Accelerated C# 2010 pdf
About This Book
I assume that you already have a working knowledge of some object-oriented programming language, such as C++, Java, or Visual Basic .NET. Since C# derives its syntax from both C++ and Java, I don’t spend
much time covering C# syntax, except where it differs starkly from C++ or Java. If you already know some
C#, you may find yourself skimming or even skipping Chapters 1 through 3.

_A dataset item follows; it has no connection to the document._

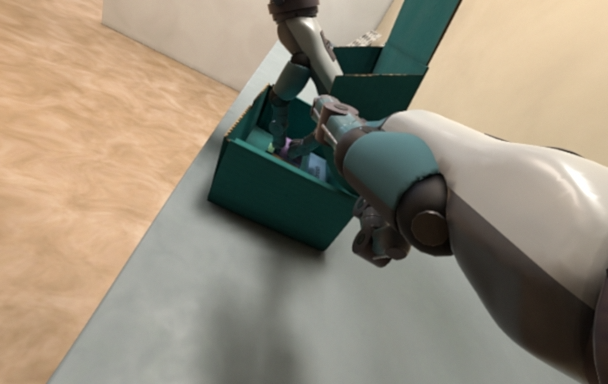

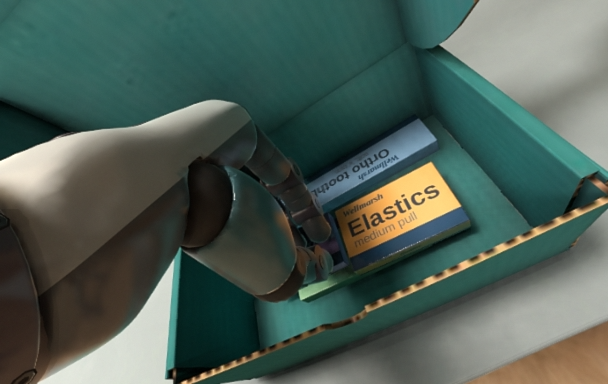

Chapter 1, “C# Preview,” gives a quick glimpse of what a simple C# application looks like, and it
describes some basic differences between the C# programming environment and the native C++
environment.
Chapter 2, “C# and the CLR,” expands on Chapter 1 and quickly explores the managed environment
within which C# applications run. I introduce you to assemblies, the basic building blocks of
applications, into which C# code files are compiled. Additionally, you’ll see how metadata makes
assemblies self-describing.
Chapter 3, “C# Syntax Overview,” surveys the C# language syntax. I introduce you to the two
fundamental kinds of types within the CLR: value types and reference types. I also describe namespaces
and how you can use them to logically partition types and functionality within your applications.

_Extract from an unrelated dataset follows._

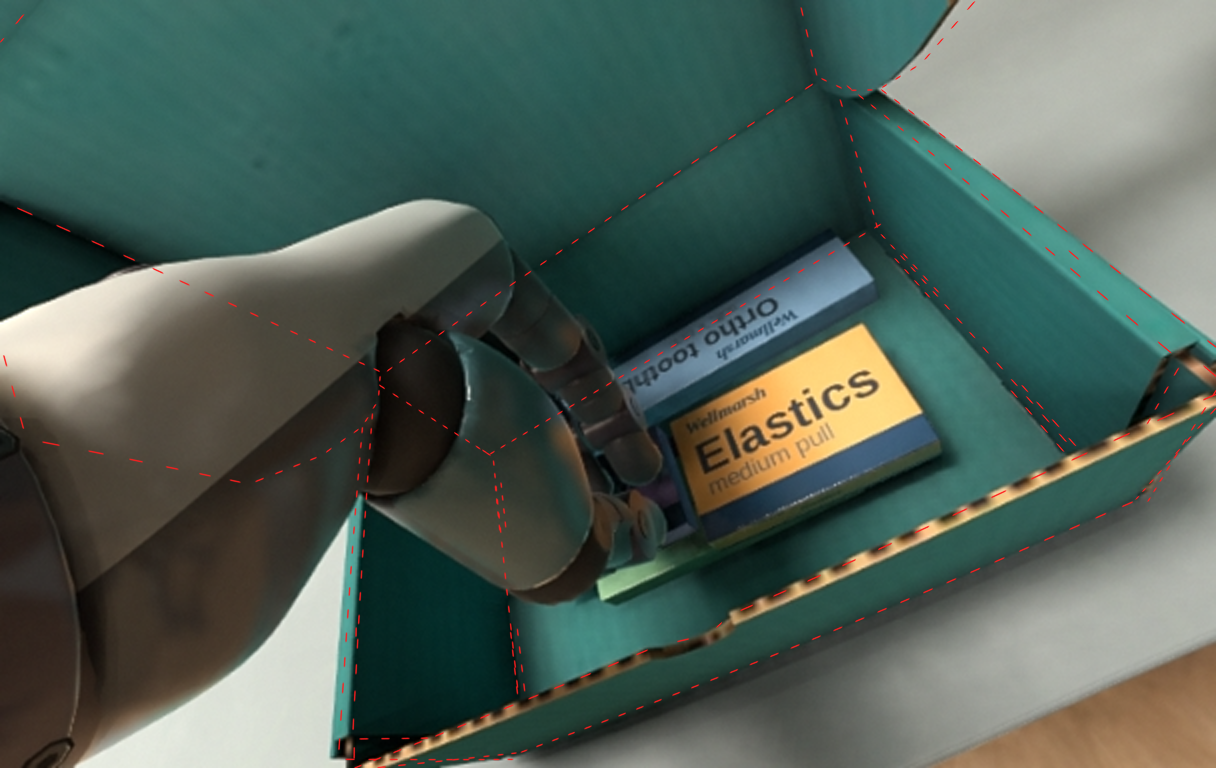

Chapters 4 through 13 provide in-depth descriptions on how to employ useful idioms, design
patterns, and best practices in your C# programs and designs. I’ve tried hard to put these chapters in
logical order, but occasionally one chapter may reference a technique or topic covered in a later chapter.
It is nearly impossible to avoid this situation, but I tried to minimize it as much as possible.

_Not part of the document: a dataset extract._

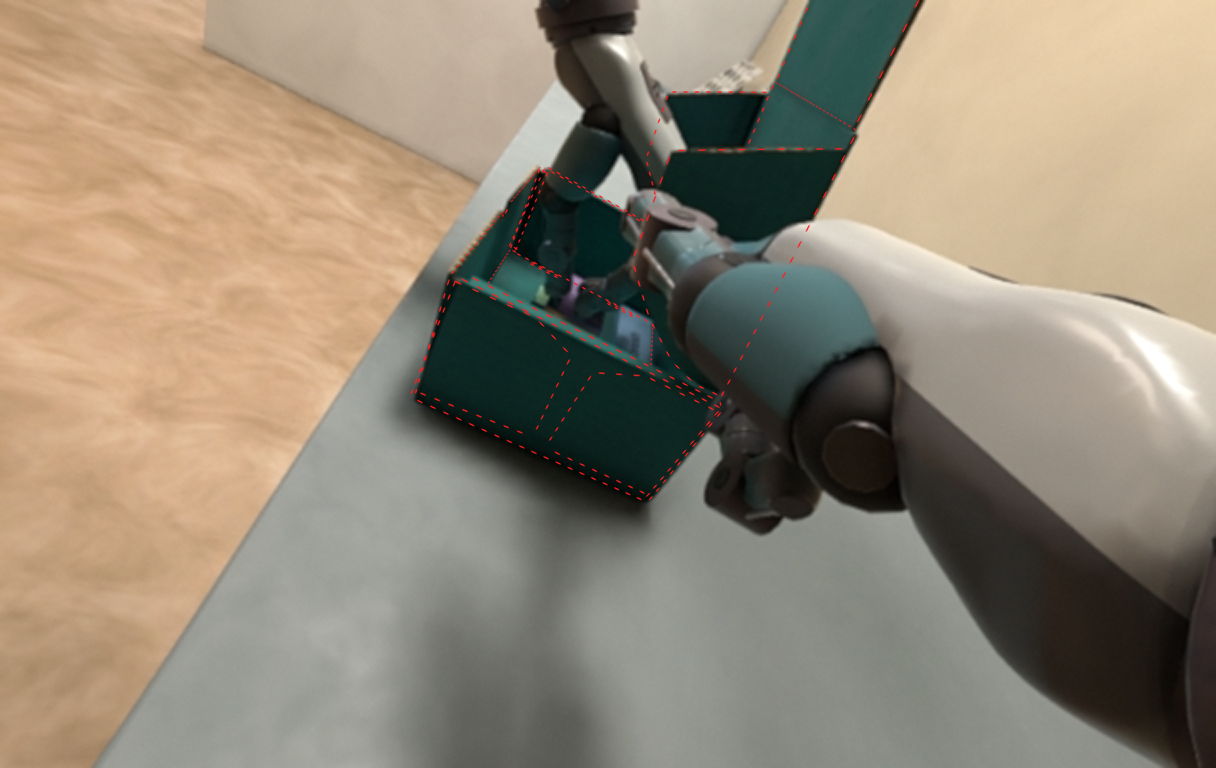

Chapter 4, “Classes, Structs, and Objects,” provides details about defining types in C#. You’ll learn
more about value types and reference types in the CLR. I also touch upon the native support for
interfaces within the CLR and C#. You’ll see how type inheritance works in C#, as well as how every
object derives from the System.Object type. This chapter also contains a wealth of information regarding
the managed environment and what you must know in order to define types that are useful in it. I
introduce many of these topics in this chapter and discuss them in much more detail in later chapters.
Chapter 5, “Interfaces and Contracts,” details interfaces and the role they play in the C# language.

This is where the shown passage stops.